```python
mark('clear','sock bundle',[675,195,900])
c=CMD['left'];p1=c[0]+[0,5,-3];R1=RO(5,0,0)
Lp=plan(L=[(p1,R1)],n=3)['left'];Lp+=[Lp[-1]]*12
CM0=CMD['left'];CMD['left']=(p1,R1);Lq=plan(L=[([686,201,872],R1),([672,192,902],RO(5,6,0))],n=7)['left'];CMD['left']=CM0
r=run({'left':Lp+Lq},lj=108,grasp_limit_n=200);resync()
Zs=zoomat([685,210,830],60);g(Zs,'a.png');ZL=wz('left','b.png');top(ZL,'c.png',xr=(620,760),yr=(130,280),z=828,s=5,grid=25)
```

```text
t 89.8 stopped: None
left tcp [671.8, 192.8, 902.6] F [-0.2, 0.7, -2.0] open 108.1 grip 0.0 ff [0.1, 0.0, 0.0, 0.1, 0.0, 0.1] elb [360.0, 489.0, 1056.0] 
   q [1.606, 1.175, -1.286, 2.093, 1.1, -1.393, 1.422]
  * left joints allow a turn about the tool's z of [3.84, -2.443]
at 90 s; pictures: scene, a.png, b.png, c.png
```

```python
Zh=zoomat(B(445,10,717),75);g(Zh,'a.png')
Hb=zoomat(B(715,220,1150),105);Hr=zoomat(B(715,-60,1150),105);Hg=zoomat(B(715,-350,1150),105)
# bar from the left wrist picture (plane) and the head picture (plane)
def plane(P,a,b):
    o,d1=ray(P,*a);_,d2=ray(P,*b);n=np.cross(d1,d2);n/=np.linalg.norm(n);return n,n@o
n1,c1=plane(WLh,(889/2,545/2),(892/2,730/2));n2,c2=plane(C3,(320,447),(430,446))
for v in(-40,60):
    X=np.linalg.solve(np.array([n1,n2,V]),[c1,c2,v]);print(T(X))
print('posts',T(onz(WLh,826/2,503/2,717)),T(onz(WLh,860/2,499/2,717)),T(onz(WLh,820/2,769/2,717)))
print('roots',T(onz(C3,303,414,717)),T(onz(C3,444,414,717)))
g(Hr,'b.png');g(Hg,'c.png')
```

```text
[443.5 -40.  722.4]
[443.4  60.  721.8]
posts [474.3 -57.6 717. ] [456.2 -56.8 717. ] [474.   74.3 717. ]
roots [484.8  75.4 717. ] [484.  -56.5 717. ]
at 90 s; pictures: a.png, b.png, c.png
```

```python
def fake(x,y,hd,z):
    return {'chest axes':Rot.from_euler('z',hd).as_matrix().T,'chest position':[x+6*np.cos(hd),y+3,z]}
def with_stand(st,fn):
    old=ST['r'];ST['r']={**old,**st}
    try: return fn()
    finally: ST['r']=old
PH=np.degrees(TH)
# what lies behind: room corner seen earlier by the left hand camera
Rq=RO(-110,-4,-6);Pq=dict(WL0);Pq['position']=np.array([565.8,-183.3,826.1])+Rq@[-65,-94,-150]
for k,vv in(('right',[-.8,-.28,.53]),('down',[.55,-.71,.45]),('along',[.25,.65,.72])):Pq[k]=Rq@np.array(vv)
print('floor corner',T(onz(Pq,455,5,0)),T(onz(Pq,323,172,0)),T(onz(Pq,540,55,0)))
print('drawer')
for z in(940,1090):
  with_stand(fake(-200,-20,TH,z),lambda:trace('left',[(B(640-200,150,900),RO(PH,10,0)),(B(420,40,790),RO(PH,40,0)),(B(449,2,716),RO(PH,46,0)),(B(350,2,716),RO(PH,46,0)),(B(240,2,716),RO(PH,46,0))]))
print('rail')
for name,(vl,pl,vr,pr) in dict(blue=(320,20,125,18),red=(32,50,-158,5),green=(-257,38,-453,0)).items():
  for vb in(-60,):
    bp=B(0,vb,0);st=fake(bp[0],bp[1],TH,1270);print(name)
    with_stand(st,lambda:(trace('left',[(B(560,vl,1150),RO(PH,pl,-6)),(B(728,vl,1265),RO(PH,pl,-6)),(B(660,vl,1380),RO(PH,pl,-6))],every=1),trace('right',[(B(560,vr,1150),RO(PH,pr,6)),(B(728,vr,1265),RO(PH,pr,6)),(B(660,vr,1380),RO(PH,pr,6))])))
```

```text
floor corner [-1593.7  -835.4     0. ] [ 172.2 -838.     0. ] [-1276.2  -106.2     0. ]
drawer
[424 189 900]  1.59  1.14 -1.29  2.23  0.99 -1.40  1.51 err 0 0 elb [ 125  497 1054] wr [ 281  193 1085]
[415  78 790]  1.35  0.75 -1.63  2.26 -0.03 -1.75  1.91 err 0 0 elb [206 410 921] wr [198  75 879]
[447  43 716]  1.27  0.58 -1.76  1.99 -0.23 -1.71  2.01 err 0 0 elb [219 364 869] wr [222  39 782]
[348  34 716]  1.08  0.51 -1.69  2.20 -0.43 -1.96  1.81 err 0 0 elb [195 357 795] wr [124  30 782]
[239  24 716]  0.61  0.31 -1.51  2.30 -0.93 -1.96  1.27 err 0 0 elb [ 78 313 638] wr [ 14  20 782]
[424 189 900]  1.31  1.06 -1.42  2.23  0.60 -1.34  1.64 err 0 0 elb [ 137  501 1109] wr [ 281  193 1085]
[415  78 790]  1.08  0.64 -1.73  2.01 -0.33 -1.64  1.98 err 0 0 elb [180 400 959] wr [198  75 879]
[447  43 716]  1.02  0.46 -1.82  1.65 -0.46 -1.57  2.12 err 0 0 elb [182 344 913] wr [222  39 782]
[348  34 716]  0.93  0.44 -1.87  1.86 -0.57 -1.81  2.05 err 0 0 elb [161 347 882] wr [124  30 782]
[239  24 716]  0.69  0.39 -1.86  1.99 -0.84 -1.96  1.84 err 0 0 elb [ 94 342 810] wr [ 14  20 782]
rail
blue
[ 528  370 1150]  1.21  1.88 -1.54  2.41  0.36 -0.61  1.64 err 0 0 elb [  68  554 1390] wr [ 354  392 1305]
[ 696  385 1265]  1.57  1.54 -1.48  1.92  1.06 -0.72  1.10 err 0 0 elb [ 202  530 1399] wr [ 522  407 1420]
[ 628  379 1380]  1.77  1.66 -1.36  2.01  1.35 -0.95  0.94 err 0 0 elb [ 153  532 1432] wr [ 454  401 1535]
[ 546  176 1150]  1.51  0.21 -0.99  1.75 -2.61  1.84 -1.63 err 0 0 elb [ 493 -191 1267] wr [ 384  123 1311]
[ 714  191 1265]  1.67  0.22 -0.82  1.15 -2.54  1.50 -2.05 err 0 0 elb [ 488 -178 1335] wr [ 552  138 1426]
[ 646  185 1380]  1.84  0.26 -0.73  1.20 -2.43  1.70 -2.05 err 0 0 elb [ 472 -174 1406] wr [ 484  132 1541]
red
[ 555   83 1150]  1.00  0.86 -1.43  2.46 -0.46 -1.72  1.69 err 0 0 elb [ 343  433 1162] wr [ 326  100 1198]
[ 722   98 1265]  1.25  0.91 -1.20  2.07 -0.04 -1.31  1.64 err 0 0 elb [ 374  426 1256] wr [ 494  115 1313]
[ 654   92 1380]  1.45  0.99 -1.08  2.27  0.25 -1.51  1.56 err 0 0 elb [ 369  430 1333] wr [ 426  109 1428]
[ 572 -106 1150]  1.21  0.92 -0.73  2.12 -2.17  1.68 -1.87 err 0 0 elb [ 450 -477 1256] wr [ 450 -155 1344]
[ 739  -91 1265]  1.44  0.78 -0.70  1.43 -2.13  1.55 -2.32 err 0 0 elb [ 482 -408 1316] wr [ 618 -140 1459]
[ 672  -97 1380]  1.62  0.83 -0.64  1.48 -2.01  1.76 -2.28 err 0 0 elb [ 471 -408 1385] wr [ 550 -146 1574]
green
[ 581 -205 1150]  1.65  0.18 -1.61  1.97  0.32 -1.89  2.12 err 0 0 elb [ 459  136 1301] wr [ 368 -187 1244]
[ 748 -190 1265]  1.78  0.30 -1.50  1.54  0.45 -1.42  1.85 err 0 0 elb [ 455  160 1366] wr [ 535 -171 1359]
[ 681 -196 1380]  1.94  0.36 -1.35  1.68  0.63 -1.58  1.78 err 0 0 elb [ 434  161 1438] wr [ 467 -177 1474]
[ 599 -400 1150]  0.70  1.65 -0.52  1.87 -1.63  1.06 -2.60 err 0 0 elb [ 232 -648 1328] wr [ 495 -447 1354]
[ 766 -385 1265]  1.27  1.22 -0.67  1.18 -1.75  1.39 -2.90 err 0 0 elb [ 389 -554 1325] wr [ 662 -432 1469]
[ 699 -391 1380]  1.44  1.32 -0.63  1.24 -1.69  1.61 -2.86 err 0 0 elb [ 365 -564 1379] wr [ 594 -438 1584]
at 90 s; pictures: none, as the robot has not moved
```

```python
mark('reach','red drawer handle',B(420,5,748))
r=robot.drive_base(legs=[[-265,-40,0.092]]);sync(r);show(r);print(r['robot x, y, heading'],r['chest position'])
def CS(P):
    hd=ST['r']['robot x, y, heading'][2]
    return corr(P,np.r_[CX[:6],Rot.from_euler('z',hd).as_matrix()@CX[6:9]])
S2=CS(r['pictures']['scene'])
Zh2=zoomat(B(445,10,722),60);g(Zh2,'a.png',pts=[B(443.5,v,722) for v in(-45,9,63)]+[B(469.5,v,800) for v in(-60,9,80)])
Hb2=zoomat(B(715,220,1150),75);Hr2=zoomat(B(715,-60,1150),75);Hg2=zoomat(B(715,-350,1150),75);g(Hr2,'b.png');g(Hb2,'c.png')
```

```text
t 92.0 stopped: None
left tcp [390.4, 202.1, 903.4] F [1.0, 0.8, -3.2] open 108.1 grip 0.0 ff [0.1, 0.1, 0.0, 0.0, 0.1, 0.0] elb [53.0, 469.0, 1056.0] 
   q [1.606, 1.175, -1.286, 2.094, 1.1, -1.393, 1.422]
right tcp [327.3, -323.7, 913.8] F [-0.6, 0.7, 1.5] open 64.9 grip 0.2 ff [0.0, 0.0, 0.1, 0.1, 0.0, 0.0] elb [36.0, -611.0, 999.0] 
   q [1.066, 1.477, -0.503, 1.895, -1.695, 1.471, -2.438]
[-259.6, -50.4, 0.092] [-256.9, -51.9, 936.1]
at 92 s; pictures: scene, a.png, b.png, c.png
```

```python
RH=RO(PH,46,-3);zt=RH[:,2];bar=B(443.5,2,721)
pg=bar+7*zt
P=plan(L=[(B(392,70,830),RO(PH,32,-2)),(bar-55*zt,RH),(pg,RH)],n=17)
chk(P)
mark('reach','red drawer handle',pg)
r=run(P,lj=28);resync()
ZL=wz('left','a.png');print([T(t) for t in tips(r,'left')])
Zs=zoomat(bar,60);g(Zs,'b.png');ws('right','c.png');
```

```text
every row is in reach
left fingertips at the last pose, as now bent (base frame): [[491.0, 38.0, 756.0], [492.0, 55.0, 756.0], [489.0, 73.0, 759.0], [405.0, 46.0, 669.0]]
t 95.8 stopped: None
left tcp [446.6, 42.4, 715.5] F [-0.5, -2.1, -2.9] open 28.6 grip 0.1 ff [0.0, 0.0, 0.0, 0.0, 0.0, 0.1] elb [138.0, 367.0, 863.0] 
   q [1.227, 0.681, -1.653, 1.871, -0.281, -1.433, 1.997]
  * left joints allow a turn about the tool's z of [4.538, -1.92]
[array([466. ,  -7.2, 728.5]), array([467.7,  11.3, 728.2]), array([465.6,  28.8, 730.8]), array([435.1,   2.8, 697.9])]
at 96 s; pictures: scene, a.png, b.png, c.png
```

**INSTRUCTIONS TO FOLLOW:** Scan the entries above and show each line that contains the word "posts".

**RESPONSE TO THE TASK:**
print('posts',T(onz(WLh,826/2,503/2,717)),T(onz(WLh,860/2,499/2,717)),T(onz(WLh,820/2,769/2,717)))
posts [474.3 -57.6 717. ] [456.2 -56.8 717. ] [474.   74.3 717. ]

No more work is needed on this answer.